• A Case of too much for Penn State

    DALLAS – When Case Keenum received Houston’s game plan for Monday’s TicketCity Bowl, he had a twinkle in his eye.

    “Before the game we knew we were going to throw the ball a bunch,” he said, “and talked about breaking records.”

    Keenum let his arm do the talking at Cotton Bowl Stadium, where he carved Penn State’s defense for 532 yards and three touchdowns in a convincing 30-14 victory before an announced crowd of 46,817.

    Keenum, the most prolific passer in NCAA history, broke six stadium postseason records, which date to 1937. He completed 45 passes in 69 attempts, both records for Nittany Lions opponents in any game.

    “I think he’s a really good quarterback, probably the best one we’ve seen all season,” said co-defensive coordinator Larry Johnson. “He really has a good eye. He really knows where to go with the ball. He’s precise in what he’s doing.”

    Penn State (9-4) dropped back-to-back bowl games for the first time since 1975-76 and finished its tumultuous season with its third loss in four games.

    Former assistant coach Jerry Sandusky was indicted on 40 counts of sexually abusing children in November, which led to the firing of Hall of Fame coach Joe Paterno and the departures of president Graham Spanier, vice president Gary Schultz and athletic director Tim Curley.

    “I don’t think the distractions got to us at all,” wide receiver Justin Brown said. “We were used to them from the whole season.”

    One other distraction might have hurt Penn State more than the scandal.

    Quarterback Matt McGloin and wide receiver Curtis Drake fought after a Dec. 17 practice in the locker room. Neither one played Monday, McGloin because he did not receive medical clearance after suffering a seizure and concussion and Drake because he did not make the trip for personal reasons.

    With Rob Bolden replacing McGloin, the Nittany Lions struggled and were unable to keep the ball away from Keenum and the Cougars (13-1).

    “You play the cards you have,” interim coach Tom Bradley said. “I think we could have helped Rob today. We dropped some passes. We didn’t make plays when we had to make them.”

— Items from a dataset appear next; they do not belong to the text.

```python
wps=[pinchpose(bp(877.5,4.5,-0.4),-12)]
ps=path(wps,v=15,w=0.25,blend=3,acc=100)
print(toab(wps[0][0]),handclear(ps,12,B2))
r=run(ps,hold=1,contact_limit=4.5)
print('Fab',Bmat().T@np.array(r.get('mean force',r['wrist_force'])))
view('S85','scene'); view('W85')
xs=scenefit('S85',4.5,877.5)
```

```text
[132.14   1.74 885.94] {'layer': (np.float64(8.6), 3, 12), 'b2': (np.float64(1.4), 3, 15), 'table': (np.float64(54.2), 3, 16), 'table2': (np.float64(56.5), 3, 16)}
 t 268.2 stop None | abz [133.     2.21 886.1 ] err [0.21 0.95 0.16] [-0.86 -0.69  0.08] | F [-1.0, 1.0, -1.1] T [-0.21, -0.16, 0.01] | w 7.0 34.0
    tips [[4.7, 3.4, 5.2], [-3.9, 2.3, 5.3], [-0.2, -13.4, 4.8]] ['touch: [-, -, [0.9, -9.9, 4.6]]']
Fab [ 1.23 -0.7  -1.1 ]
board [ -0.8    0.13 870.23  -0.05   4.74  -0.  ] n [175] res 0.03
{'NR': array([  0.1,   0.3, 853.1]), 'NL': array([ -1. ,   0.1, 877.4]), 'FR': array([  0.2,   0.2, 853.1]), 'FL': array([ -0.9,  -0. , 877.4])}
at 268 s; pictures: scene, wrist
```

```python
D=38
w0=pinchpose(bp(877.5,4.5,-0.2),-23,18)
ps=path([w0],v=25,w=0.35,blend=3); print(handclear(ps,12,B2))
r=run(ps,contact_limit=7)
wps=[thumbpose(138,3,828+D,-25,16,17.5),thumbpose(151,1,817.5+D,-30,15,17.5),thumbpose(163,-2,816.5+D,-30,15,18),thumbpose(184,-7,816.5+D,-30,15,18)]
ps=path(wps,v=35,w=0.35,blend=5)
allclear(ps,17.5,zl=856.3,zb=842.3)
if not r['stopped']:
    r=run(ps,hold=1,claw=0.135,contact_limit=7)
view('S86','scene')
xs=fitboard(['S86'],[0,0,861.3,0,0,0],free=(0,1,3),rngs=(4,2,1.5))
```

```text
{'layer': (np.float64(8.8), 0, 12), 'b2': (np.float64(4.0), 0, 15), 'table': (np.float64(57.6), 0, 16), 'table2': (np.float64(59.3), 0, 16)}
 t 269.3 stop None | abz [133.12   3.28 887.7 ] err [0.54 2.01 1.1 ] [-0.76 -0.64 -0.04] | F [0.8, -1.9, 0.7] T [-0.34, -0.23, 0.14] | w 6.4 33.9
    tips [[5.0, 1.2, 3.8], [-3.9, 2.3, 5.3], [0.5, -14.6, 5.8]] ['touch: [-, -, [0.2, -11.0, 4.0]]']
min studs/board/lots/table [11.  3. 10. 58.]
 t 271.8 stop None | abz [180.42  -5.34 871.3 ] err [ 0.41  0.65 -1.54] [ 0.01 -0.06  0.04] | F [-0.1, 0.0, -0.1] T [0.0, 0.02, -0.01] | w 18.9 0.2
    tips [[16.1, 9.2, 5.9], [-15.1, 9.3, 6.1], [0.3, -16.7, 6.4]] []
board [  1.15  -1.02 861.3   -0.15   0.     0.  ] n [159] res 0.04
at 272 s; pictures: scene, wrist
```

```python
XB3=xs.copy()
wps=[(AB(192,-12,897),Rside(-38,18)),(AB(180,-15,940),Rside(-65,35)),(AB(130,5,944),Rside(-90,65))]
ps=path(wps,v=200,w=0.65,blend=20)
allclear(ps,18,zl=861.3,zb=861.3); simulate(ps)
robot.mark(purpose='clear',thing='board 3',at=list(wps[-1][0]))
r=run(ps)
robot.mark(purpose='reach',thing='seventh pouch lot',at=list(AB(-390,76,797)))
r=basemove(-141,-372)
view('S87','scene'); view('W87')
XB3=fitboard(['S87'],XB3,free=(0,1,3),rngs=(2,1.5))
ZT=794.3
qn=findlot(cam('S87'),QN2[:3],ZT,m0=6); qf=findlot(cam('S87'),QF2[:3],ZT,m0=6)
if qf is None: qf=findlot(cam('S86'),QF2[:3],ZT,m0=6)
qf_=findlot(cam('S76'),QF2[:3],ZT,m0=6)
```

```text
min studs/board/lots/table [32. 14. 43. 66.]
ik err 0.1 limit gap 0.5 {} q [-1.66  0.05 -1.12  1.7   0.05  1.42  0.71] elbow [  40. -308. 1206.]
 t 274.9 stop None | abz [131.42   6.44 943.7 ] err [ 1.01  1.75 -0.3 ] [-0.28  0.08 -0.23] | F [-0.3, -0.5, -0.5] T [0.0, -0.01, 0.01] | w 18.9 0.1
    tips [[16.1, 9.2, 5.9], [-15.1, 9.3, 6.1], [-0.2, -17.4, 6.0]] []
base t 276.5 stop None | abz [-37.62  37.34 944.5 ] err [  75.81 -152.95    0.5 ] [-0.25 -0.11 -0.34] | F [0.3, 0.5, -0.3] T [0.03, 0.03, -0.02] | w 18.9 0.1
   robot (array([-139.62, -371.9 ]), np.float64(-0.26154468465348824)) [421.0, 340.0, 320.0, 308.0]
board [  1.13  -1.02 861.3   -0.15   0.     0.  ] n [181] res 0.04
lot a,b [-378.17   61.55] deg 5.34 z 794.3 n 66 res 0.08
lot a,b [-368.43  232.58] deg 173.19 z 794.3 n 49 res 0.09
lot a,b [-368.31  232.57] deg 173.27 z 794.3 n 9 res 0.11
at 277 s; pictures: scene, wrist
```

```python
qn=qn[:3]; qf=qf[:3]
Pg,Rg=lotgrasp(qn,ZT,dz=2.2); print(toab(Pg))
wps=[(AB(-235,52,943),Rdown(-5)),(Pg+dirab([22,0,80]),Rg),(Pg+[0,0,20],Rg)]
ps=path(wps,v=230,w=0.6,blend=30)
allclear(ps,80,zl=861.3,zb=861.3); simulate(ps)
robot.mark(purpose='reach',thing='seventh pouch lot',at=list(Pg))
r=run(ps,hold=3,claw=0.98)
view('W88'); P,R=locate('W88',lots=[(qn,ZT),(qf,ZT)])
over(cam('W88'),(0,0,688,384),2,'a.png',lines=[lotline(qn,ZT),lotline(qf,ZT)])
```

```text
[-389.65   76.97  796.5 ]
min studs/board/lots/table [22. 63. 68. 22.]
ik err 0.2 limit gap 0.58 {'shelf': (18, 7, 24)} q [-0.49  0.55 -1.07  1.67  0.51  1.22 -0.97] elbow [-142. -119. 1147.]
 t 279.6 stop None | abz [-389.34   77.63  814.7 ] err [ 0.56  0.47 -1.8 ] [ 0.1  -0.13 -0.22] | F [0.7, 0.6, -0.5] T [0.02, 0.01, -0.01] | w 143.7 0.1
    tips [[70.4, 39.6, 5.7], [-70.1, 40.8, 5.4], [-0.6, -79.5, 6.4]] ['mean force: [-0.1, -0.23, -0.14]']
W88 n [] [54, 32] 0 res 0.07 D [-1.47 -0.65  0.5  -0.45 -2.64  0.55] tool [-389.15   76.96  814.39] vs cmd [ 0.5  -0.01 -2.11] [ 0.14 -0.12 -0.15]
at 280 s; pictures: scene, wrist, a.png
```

    Making his first start since Oct. 15 against Purdue, Bolden was, to put it kindly, ineffective. He completed just 7-of-26 passes for 137 yards, was intercepted three times and saw Houston defenders drop three other passes.

    “There were some balls I wish I could have had back,” Bolden said, “and some balls that could have been caught. I think I did pretty well.”

    Keenum played on another level than Bolden did. In the first quarter alone, he completed 21-of-29 passes for two touchdowns and 227 yards, which broke an NCAA bowl record.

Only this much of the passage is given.